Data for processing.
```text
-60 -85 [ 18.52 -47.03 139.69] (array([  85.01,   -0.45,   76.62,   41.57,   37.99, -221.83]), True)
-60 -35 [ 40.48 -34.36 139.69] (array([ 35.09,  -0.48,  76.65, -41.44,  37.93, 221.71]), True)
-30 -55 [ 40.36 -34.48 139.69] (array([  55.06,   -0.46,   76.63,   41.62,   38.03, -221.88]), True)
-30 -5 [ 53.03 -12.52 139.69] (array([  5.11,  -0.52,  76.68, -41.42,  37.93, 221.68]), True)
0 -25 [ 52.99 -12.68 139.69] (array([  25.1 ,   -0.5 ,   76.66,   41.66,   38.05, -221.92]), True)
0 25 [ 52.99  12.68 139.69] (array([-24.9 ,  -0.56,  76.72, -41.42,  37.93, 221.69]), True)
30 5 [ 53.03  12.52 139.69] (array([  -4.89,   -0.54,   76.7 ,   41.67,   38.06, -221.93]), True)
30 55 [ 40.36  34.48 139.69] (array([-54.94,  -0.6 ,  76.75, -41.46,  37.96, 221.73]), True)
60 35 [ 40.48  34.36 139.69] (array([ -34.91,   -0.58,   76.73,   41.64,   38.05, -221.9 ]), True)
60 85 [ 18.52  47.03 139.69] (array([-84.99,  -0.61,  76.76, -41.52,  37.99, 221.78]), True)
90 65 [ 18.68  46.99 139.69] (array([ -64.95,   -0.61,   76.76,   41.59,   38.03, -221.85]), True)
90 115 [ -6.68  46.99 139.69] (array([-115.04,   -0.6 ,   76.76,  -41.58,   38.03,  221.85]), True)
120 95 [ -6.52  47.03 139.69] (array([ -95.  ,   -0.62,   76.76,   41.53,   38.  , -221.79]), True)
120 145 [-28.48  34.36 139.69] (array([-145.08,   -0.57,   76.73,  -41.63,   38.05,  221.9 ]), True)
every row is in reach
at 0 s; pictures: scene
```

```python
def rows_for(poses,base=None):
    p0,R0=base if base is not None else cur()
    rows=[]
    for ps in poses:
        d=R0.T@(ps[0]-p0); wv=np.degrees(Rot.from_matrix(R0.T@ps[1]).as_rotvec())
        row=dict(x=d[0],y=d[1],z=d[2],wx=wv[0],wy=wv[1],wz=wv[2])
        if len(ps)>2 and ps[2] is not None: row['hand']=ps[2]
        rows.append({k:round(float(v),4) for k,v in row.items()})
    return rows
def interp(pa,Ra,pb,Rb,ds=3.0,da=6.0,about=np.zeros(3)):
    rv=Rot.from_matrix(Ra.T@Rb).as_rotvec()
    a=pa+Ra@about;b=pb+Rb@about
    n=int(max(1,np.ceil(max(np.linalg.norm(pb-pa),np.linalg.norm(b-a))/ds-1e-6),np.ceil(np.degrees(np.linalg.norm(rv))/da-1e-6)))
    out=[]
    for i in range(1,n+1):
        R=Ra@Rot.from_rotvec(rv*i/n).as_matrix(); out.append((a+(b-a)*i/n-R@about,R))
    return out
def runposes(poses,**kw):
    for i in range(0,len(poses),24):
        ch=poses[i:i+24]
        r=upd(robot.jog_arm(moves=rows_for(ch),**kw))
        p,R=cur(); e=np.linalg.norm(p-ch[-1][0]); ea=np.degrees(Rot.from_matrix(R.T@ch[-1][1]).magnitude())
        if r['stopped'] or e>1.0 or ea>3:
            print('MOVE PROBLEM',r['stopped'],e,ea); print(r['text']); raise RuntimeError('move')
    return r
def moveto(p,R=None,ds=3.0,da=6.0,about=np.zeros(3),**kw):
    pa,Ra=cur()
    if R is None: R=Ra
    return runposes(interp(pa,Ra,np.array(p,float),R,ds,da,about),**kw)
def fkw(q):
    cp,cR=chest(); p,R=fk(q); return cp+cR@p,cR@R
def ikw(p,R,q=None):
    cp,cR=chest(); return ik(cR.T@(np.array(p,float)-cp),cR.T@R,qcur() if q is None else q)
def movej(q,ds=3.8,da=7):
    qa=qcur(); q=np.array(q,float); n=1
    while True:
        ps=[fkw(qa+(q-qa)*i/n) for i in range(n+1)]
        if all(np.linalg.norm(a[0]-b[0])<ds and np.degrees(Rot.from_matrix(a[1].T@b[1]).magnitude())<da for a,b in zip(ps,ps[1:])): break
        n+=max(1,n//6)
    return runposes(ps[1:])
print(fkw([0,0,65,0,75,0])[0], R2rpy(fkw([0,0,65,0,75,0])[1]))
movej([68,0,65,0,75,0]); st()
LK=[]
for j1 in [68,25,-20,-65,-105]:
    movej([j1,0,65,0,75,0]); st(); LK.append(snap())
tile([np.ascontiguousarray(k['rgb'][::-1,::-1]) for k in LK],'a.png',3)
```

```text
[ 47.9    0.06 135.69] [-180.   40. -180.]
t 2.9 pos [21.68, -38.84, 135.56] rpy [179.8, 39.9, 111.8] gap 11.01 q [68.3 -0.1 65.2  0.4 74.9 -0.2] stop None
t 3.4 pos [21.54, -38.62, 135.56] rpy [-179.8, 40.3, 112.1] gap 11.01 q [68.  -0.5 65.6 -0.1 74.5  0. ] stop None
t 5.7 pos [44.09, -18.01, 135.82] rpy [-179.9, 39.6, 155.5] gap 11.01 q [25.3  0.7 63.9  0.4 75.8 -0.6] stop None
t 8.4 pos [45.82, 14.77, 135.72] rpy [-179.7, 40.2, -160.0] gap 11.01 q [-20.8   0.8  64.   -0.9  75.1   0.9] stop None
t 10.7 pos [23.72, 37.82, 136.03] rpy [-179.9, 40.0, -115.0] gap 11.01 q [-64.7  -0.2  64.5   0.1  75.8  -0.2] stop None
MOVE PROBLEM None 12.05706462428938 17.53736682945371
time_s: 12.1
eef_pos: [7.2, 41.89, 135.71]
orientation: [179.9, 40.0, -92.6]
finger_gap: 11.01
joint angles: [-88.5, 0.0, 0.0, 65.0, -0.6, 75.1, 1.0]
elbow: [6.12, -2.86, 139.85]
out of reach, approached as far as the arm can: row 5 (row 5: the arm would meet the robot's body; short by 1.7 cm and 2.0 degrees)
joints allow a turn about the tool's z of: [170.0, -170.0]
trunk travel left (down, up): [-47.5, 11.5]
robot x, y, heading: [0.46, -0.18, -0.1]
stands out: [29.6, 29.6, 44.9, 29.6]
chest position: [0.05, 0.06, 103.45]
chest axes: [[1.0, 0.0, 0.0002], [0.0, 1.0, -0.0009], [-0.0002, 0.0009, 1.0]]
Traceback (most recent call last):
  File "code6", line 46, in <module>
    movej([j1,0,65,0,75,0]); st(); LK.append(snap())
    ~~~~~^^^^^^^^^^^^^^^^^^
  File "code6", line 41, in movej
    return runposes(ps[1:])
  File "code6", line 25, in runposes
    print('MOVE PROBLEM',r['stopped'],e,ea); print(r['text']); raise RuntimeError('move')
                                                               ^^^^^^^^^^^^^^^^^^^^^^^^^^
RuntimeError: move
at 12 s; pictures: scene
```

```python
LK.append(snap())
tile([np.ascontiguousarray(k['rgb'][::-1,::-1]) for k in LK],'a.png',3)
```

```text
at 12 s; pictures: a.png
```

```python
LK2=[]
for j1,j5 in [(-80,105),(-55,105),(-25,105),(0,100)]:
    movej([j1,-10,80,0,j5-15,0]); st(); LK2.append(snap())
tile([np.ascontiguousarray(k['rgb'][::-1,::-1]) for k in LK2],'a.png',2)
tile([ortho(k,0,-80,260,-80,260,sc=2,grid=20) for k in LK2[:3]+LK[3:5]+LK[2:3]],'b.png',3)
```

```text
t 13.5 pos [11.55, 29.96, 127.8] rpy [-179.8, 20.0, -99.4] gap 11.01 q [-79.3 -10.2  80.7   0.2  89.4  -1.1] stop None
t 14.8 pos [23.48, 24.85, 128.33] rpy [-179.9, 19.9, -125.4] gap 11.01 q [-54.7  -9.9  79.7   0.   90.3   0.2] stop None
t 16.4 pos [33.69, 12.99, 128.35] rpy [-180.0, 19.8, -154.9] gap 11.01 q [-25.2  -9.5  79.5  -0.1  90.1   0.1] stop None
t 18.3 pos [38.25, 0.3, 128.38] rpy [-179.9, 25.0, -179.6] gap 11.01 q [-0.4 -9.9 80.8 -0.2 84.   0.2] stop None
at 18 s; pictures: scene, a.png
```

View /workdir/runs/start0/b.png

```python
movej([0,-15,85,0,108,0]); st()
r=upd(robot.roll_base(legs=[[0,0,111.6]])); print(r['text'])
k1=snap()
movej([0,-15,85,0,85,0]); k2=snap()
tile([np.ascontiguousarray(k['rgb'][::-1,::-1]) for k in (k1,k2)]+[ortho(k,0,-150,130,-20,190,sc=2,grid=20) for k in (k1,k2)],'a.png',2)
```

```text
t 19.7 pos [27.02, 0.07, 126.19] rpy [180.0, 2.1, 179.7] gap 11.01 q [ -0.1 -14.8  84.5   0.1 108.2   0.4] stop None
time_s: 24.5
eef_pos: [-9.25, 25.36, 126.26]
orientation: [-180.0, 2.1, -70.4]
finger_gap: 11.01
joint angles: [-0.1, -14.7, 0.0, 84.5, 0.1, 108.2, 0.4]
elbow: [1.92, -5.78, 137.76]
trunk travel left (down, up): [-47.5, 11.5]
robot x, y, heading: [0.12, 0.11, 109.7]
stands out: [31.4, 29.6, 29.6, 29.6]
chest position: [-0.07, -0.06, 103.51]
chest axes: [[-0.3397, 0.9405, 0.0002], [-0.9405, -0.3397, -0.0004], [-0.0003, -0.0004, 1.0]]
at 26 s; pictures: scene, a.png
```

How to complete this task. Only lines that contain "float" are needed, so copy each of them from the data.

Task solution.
        rows.append({k:round(float(v),4) for k,v in row.items()})
    return runposes(interp(pa,Ra,np.array(p,float),R,ds,da,about),**kw)
    cp,cR=chest(); return ik(cR.T@(np.array(p,float)-cp),cR.T@R,qcur() if q is None else q)
    qa=qcur(); q=np.array(q,float); n=1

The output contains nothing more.